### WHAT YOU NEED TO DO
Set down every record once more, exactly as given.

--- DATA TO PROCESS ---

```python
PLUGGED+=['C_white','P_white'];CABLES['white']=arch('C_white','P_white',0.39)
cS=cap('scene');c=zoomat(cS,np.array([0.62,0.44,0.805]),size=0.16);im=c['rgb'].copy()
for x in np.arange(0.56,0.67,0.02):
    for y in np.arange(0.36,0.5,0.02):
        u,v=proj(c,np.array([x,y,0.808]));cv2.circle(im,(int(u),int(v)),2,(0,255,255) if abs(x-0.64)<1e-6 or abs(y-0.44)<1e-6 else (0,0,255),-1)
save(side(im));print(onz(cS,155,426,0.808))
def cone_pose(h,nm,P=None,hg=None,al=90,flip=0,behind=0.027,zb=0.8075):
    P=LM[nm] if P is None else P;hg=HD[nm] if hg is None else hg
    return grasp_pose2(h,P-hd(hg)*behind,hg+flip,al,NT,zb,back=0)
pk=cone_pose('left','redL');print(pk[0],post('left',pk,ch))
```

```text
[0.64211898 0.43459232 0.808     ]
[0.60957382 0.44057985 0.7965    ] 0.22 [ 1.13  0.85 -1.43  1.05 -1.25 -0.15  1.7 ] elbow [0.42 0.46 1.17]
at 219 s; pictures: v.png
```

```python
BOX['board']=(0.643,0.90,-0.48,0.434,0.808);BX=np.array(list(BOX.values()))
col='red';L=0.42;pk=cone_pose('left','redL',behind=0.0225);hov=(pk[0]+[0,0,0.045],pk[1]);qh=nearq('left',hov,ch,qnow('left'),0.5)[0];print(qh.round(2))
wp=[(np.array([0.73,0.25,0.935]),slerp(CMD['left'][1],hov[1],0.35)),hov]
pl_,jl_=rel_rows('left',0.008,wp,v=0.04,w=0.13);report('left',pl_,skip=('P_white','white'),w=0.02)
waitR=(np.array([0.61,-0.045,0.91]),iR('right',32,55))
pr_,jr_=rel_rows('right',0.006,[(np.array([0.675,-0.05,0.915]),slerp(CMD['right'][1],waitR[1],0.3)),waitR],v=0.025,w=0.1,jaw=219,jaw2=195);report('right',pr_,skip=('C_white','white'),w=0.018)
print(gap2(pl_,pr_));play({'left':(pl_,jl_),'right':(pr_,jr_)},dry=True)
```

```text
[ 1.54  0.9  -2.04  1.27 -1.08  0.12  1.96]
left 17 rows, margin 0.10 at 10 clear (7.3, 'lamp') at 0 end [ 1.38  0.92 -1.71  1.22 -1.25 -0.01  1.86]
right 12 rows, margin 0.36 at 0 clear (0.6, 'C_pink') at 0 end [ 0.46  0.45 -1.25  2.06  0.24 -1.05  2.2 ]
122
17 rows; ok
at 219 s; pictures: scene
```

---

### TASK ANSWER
```python
PLUGGED+=['C_white','P_white'];CABLES['white']=arch('C_white','P_white',0.39)
cS=cap('scene');c=zoomat(cS,np.array([0.62,0.44,0.805]),size=0.16);im=c['rgb'].copy()
for x in np.arange(0.56,0.67,0.02):
    for y in np.arange(0.36,0.5,0.02):
        u,v=proj(c,np.array([x,y,0.808]));cv2.circle(im,(int(u),int(v)),2,(0,255,255) if abs(x-0.64)<1e-6 or abs(y-0.44)<1e-6 else (0,0,255),-1)
save(side(im));print(onz(cS,155,426,0.808))
def cone_pose(h,nm,P=None,hg=None,al=90,flip=0,behind=0.027,zb=0.8075):
    P=LM[nm] if P is None else P;hg=HD[nm] if hg is None else hg
    return grasp_pose2(h,P-hd(hg)*behind,hg+flip,al,NT,zb,back=0)
pk=cone_pose('left','redL');print(pk[0],post('left',pk,ch))
```

```text
[0.64211898 0.43459232 0.808     ]
[0.60957382 0.44057985 0.7965    ] 0.22 [ 1.13  0.85 -1.43  1.05 -1.25 -0.15  1.7 ] elbow [0.42 0.46 1.17]
at 219 s; pictures: v.png
```

```python
BOX['board']=(0.643,0.90,-0.48,0.434,0.808);BX=np.array(list(BOX.values()))
col='red';L=0.42;pk=cone_pose('left','redL',behind=0.0225);hov=(pk[0]+[0,0,0.045],pk[1]);qh=nearq('left',hov,ch,qnow('left'),0.5)[0];print(qh.round(2))
wp=[(np.array([0.73,0.25,0.935]),slerp(CMD['left'][1],hov[1],0.35)),hov]
pl_,jl_=rel_rows('left',0.008,wp,v=0.04,w=0.13);report('left',pl_,skip=('P_white','white'),w=0.02)
waitR=(np.array([0.61,-0.045,0.91]),iR('right',32,55))
pr_,jr_=rel_rows('right',0.006,[(np.array([0.675,-0.05,0.915]),slerp(CMD['right'][1],waitR[1],0.3)),waitR],v=0.025,w=0.1,jaw=219,jaw2=195);report('right',pr_,skip=('C_white','white'),w=0.018)
print(gap2(pl_,pr_));play({'left':(pl_,jl_),'right':(pr_,jr_)},dry=True)
```

```text
[ 1.54  0.9  -2.04  1.27 -1.08  0.12  1.96]
left 17 rows, margin 0.10 at 10 clear (7.3, 'lamp') at 0 end [ 1.38  0.92 -1.71  1.22 -1.25 -0.01  1.86]
right 12 rows, margin 0.36 at 0 clear (0.6, 'C_pink') at 0 end [ 0.46  0.45 -1.25  2.06  0.24 -1.05  2.2 ]
122
17 rows; ok
at 219 s; pictures: scene
```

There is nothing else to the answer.